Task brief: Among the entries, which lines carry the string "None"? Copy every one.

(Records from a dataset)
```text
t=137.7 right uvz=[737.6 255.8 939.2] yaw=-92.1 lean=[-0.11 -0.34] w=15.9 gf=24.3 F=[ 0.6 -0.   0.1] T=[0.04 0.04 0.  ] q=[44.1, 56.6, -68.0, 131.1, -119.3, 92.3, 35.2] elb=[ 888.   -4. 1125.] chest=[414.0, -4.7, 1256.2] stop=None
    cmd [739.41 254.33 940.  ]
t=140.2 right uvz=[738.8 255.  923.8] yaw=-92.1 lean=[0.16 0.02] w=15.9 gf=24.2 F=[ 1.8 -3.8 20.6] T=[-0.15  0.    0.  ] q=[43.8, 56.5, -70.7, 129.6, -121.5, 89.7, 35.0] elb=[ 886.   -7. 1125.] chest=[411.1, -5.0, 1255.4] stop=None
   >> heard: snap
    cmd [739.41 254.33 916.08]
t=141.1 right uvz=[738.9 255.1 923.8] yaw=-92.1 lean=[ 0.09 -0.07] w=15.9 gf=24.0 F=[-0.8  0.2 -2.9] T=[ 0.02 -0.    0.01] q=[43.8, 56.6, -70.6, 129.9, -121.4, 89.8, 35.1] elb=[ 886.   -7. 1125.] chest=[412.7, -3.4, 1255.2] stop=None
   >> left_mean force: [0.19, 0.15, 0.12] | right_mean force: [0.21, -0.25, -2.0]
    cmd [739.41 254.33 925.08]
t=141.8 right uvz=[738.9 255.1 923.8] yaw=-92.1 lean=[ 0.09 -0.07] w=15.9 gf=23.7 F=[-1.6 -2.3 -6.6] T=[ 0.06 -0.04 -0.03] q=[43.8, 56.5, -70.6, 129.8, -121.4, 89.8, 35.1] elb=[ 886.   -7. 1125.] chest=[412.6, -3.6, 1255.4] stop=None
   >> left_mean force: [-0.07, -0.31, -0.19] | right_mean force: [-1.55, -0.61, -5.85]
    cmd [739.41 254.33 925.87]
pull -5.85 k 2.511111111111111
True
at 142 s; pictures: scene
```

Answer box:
t=137.7 right uvz=[737.6 255.8 939.2] yaw=-92.1 lean=[-0.11 -0.34] w=15.9 gf=24.3 F=[ 0.6 -0.   0.1] T=[0.04 0.04 0.  ] q=[44.1, 56.6, -68.0, 131.1, -119.3, 92.3, 35.2] elb=[ 888.   -4. 1125.] chest=[414.0, -4.7, 1256.2] stop=None
t=140.2 right uvz=[738.8 255.  923.8] yaw=-92.1 lean=[0.16 0.02] w=15.9 gf=24.2 F=[ 1.8 -3.8 20.6] T=[-0.15  0.    0.  ] q=[43.8, 56.5, -70.7, 129.6, -121.5, 89.7, 35.0] elb=[ 886.   -7. 1125.] chest=[411.1, -5.0, 1255.4] stop=None
t=141.1 right uvz=[738.9 255.1 923.8] yaw=-92.1 lean=[ 0.09 -0.07] w=15.9 gf=24.0 F=[-0.8  0.2 -2.9] T=[ 0.02 -0.    0.01] q=[43.8, 56.6, -70.6, 129.9, -121.4, 89.8, 35.1] elb=[ 886.   -7. 1125.] chest=[412.7, -3.4, 1255.2] stop=None
t=141.8 right uvz=[738.9 255.1 923.8] yaw=-92.1 lean=[ 0.09 -0.07] w=15.9 gf=23.7 F=[-1.6 -2.3 -6.6] T=[ 0.06 -0.04 -0.03] q=[43.8, 56.5, -70.6, 129.8, -121.4, 89.8, 35.1] elb=[ 886.   -7. 1125.] chest=[412.6, -3.6, 1255.4] stop=None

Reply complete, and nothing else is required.